Brandenburg: Rot-Rot forciert Kreisgebietsreform
Die rot-rote Koalition plant eine Kommunalreform. Die großen Städte sollen Eigenständigkeit verlieren. Das sorgt bei deren Bürgermeistern für Aufruhr.
Brandenburgs neues rot-rotes Regierungsbündnis unter Ministerpräsident Dietmar Woidke (SPD) treibt Pläne für eine Kreisgebietsreform im Land voran. Nach Tagesspiegel-Informationen soll es künftig „maximal zehn“ statt der bisher vierzehn Landkreise und vier kreisfreien Städte geben. Letztere sind derzeit Cottbus, Frankfurt/Oder, Brandenburg an der Havel und die Landeshauptstadt Potsdam, die alle vier ihren Status als kreisfreie Städte verlieren könnten und „eingekreist“ werden sollen. Das erfuhr der Tagesspiegel aus den Vorbereitungen für die heutige Runde der Koalitionsverhandlungen, bei der es um die geplanten Kommunalreform geht – und damit nach der bisherigen rot-roten Harmonie selbst zur Schul- und Energiepolitik um das strittigste Thema.
Am Montag hatte es diverse interne Runden auf beiden Seiten, in der Staatskanzlei Woidkes und am Abend eine Beratung unter seiner Führung mit den Landräten und Oberbürgermeistern der SPD gegeben. Nach der ausgeloteten rot-roten Marschroute soll die Kreisreform mit einer Funktionalreform gekoppelt werden, bei der die neuen Großkreise auch Aufgaben bisheriger Landesämter übernehmen. Und zum anderen mit einem Teilentschuldungsprogramm für Cottbus, Frankfurt/Oder und Brandenburg/Havel.

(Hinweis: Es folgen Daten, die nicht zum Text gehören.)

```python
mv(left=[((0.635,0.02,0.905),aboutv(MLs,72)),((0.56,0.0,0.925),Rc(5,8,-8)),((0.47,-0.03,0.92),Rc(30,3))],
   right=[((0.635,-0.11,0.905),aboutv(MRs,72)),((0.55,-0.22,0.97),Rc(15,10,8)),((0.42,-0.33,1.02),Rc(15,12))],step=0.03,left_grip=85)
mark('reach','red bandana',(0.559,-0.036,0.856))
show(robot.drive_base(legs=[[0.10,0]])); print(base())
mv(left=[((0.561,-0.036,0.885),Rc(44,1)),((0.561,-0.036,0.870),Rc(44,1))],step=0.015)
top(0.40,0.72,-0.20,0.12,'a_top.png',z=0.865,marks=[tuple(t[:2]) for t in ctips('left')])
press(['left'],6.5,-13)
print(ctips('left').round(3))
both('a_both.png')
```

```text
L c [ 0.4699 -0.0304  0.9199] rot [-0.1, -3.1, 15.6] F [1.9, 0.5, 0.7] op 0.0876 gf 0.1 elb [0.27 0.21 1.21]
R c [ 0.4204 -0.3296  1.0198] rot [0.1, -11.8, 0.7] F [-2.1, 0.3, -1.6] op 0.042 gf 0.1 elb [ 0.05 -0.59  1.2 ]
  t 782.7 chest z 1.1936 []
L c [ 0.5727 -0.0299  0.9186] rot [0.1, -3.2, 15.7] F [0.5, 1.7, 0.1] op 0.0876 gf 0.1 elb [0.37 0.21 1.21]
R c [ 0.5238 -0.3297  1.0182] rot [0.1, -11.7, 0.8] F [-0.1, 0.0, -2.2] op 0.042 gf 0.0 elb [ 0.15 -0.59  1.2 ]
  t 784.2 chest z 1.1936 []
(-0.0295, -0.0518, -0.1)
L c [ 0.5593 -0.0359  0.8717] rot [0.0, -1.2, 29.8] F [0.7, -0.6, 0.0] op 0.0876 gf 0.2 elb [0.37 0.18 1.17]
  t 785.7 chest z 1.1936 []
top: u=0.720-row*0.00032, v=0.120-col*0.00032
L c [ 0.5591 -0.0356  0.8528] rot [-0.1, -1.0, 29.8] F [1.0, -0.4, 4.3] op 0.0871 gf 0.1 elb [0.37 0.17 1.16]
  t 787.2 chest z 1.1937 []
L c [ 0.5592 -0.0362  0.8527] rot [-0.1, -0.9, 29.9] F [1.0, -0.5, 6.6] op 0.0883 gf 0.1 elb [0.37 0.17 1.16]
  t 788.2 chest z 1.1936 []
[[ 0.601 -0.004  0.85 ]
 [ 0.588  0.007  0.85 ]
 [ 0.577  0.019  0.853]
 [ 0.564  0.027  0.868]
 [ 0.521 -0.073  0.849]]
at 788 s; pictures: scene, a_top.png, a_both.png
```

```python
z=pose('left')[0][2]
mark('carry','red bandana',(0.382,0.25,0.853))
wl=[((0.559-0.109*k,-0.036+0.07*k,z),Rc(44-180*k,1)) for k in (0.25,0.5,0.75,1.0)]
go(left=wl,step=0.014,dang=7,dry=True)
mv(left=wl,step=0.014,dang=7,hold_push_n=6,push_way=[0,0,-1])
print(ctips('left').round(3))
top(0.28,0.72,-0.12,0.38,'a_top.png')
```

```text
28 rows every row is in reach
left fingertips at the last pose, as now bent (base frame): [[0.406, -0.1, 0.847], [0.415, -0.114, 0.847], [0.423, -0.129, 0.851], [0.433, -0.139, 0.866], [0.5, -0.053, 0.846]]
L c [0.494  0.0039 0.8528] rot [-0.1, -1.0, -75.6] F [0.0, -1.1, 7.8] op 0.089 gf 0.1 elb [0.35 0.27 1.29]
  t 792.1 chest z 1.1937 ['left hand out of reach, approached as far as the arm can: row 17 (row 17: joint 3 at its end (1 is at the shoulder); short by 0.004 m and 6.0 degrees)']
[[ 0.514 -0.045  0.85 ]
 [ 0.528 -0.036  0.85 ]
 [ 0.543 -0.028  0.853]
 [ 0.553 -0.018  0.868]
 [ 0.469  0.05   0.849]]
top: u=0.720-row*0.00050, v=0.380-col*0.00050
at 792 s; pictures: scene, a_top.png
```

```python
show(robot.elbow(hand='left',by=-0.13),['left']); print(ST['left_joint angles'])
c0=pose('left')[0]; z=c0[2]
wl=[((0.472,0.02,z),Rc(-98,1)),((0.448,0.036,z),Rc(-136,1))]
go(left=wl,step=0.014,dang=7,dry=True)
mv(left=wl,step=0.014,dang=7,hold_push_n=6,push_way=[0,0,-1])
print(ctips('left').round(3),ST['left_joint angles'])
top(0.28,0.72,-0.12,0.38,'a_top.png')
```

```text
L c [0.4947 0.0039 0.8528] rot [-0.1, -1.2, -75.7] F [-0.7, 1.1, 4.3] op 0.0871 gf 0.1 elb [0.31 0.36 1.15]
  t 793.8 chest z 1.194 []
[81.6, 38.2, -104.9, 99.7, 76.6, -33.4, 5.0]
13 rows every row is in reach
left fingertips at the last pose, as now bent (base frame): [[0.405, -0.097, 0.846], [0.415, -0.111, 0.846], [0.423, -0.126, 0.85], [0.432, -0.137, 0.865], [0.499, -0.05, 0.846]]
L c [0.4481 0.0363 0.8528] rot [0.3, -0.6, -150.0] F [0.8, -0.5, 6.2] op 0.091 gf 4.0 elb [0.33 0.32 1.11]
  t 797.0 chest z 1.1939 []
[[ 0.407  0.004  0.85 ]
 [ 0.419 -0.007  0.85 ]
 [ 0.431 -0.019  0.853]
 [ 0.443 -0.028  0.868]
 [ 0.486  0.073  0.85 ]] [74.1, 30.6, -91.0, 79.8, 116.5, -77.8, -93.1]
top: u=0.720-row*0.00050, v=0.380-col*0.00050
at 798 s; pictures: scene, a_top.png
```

SPD und Linke sind sich einig, dass Grundlage die Empfehlung der Enquetekommission des Landtages aus Abgeordneten und Experten sein soll, die sieben bis zehn Kreise vorgeschlagen hat. Die derzeitigen Strukturen mit 14 Landkreisen und den kreisfreien Städte Cottbus, Frankfurt (Oder), Brandenburg an der Havel und die Landeshauptstadt Potsdam, gehen auf 1993 zurück. Die Enquete war zum Ergebnis gekommen, dass wegen sinkender Einwohnerzahlen und Einnahmen, aber auch zur Sicherung der Verwaltungskraft statt der „Kleinstaaterei“ künftig weniger, dafür aber leistungsfähigere Einheiten nötig sind.
Während die Zusammenlegung von Kreisen eher unstrittig ist, droht Aufruhr in den größeren Städten. Deren drohender Verlust der Kreisfreiheit bedeutet, dass sie viele Kompetenzen an dann übergeordnete Landräte und Kreistage abgeben müssten. Dass auch Potsdam am Ende davon betroffen ist, gilt allerdings bei SPD und Linken als unwahrscheinlich. Die Oberbürgermeister der vier großen Städte schlagen Alarm, meutern gegen die Pläne.
„Die Einkreisung bedeutet weniger Demokratie für unsere Einwohner“, sagte Dietlind Tiemann, CDU-Oberbürgermeisterin der Stadt Brandenburg an der Havel, dem Tagesspiegel. Die Zuständigkeit für Verkehrsbetriebe, Gymnasien, Theater oder Klinikum ginge an die Kreise über. Den Stadtverordneten drohe ein Verlust an Entscheidungsrechten. Zudem gebe es inzwischen eine Aufbruchstimmung in der Stadt, nun drohe der Rückschlag, sagte Tiemann. Das sei beim Abzug der Bundeswehr spürbar gewesen, werde im Fall einer Einkreisung viel gravierender sein. „Sollte die Entscheidung fallen, werden wir auch rechtlich dagegen vorgehen.“ Statt die Finanzausstattung der größeren Städte zu verbessern, versuche Rot-Rot „die Belastungen vom Land auf die Haushalte der Kreise abzuwälzen“, sagte Tiemann. Die Befürchtungen werden durch Erfahrungen in Mecklenburg-Vorpommern genährt, wo nach der umstrittenen Kreisreform nur Rostock und Schwerin als kreisfreie Städte übrig blieben. Für die Stadt Neubrandenburg habe dies negative Auswirkungen gehabt, heißt es im dortigen Rathaus.
Die vier Oberbürgermeister nutzen nun jede Gelegenheit, um für die Eigenständigkeit zu kämpfen. Wenn sich am Mittwoch Brandenburgs neuer Landtag konstituiert, wollen die Stadtoberhäupter demonstrativ mit ihren goldenen Amtsketten erscheinen.